For FedEx, the Adobe deal is the latest and most aggressive move by the Memphis, Tenn., company to resurrect Kinko's, a $2.4 billion acquisition that was criticized by some analysts as too costly and risky for a transportation company with no experience in the retail-printing field.

FedEx, which handles about 6.5 million packages a day, planned to use FedEx Kinko's stores to extend package-delivery services deeper into the retail sector, where small and medium-size companies and walk-in customers pay a premium because they lack high shipping volumes to negotiate discounts. But FedEx company officials have acknowledged they had to first learn the retail business and then begin to restructure the operating model as demand for traditional copying and printing services diminished.

The retail printing market is heavily segmented. Though there are a few other chains, including Kwik Kopy and Sir Speedy, it is dominated by mom-and-pop shops. Kinko's, founded in 1970, rose to prominence as a copy shop for college students, but was already feeling the pinch from dropping demand -- spurred by the rise of personal computers and printers -- when FedEx bought it. In the fiscal year ended May 31, Kinko's revenue declined 2% to $2.04 billion, while FedEx's three other operating units posted increases and overall revenue at the company gained 9%.

The Adobe partnership is part of a new plan to enhance online document services through a digital network that links all FedEx Kinko's stores in an effort to sell office-support services to small businesses and business travelers. FedEx Kinko's has around 1,675 shops around the world, with the bulk of them in the U.S.

The idea is that customers can send their printing orders directly from Adobe software -- without even going to FedEx Kinko's online site -- to any shop in the world. From there, the order can be picked up at the FedEx Kinko's store, or sent further via the FedEx services now at the shop locations.

Analysts say the backlash over the Adobe/FedEx deal is unlikely to affect the financial health of Adobe, which reported that profits jumped 24% to $152.5 million in the second quarter. Still, as it tries to generate revenue from more sophisticated graphics tools and, increasingly, compete with larger software companies like Microsoft, Adobe "needs to be making friends, not creating enemies," said Bill Whyman, an analyst with New York brokerage firm International Strategy and Investment Group.

1 comment:

Anonymous said...

This is an audacious move by Adobe that ignores the market that helped propel the pdf into its dominant position as the file that drives most printers' production lines.

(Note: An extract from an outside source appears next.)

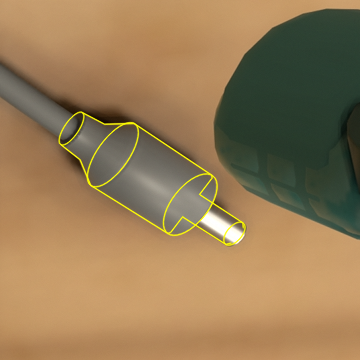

Speaking for myself, I have been an enthusiastic Adobe booster and find Kinkos-FedX to be a great office away from home when I travel. I think they are both smartly managed and customer friendly companies. This move is customer-unfriendly, as it will take Adobe's market dominance and weaken other suppliers that are important in my professional life.

While this may be a healthy effort by Fed-Ex/Kinkos to enhance their customer service and create a marketing edge, it is an unfriendly move by Adobe.


The most palatable solution would be for Adobe to create an option under which the user can choose to incportate the button (or buttons) of choice. All printers (Office Depot, Staples, Donnelley, Malloy or Smith's in Kingston, NY, can then provide their customers with bottons that would one-click the transfer of files.

There is a negative marketplace solution that Office Depot, Staples and commercial printers can impose should Adobe/Fed-Ex ignore their marketplace.

They can require customers to send files in native form - the printer then converting to pdf for quality control purposes.

This may seem to be self-defeating - but it would encourage another vendor (microsoft perhaps?) to come up with a competetive product.

The printing industry would probably also find sympathetic support from various business, advertising and publishing trade organizations whose members would not want to see their favorite suppliers put out of business by competetive disadvantage.